Please remember me in you duas, that Allah lightens my burdens,your duas will be accepted.
P.S.
i read this hadith and thought i should post it to you:
Rasulullah Sal’Allahualayhiwasalam once shook a tree until its leaves fell all around and said: “Troubles and pains are faster in eliminating the sins of human beings than I am in [making the leaves fall from] this tree.”
~Musnad Abi Ya`la and Ibn Abi al-Dunya
August 9, 2006 at 1:40 am
Baraka
Salaam Aysha & jazak Allah khair!
August 25, 2006 at 8:38 am
Austin of Sundrip Journals
I like the quote from your grandmother.
Austin of Sundrip Journals
January 28, 2011 at 1:58 pm
cymagen
aw you used my picture! thanks im glad it could help your post
May 24, 2011 at 2:13 am
Ciphur
Couldn’t hold back the tears.
Now I understand where all this sensitivity in your words comes from.
Pain is what mellows people, not in body, but in heart and mind. They make one more receptive to the pain of others.
I could not but help thinking, how fortunate we are , when compared to the sufferings that others go through. And so easily we start complaining.
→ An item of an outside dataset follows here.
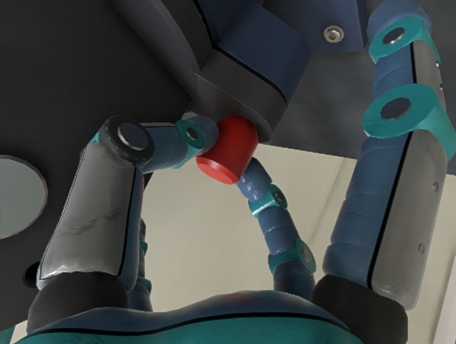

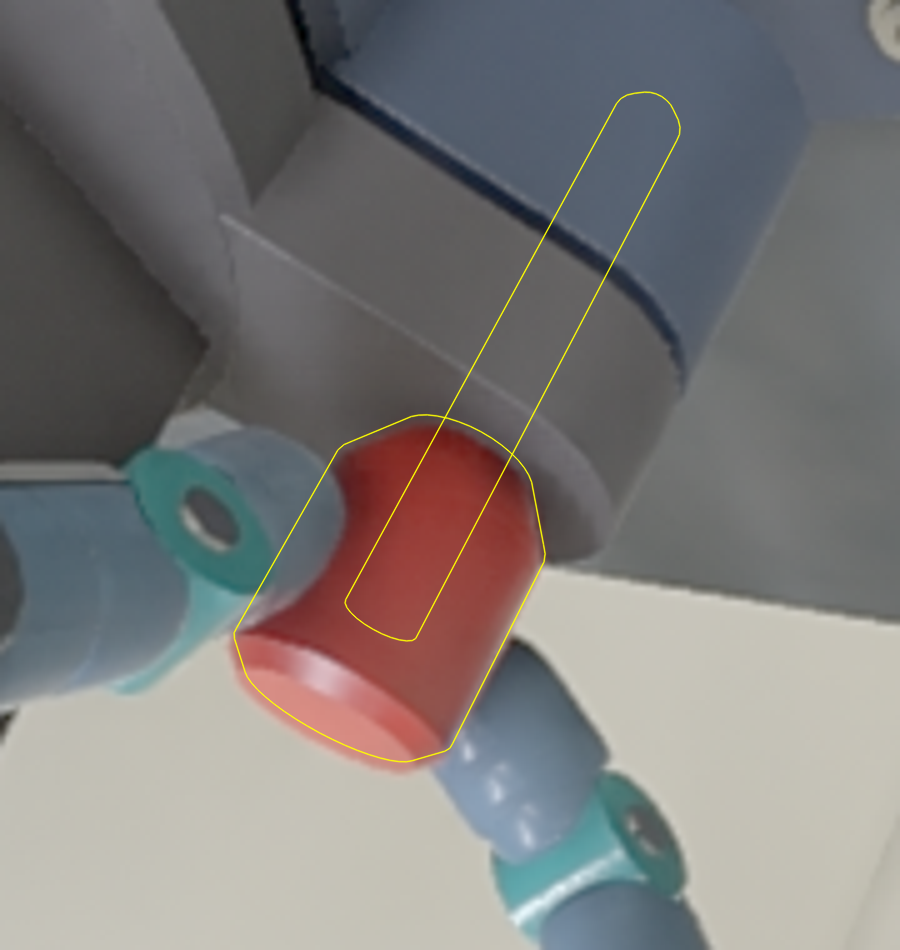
…Until Allah takes away from us what we had so far taken for granted, and then we go down on our knees and beg for forgiveness and beg for strength. And thus come closer to Allah. We understand life the way it was meant to be. We start realising that perhaps our pain is a part of the Greater Design, and this, which too shall pass, is nothing but a test, for which I pray Allah gives us all the strength and integrity to go through and emerge as winners.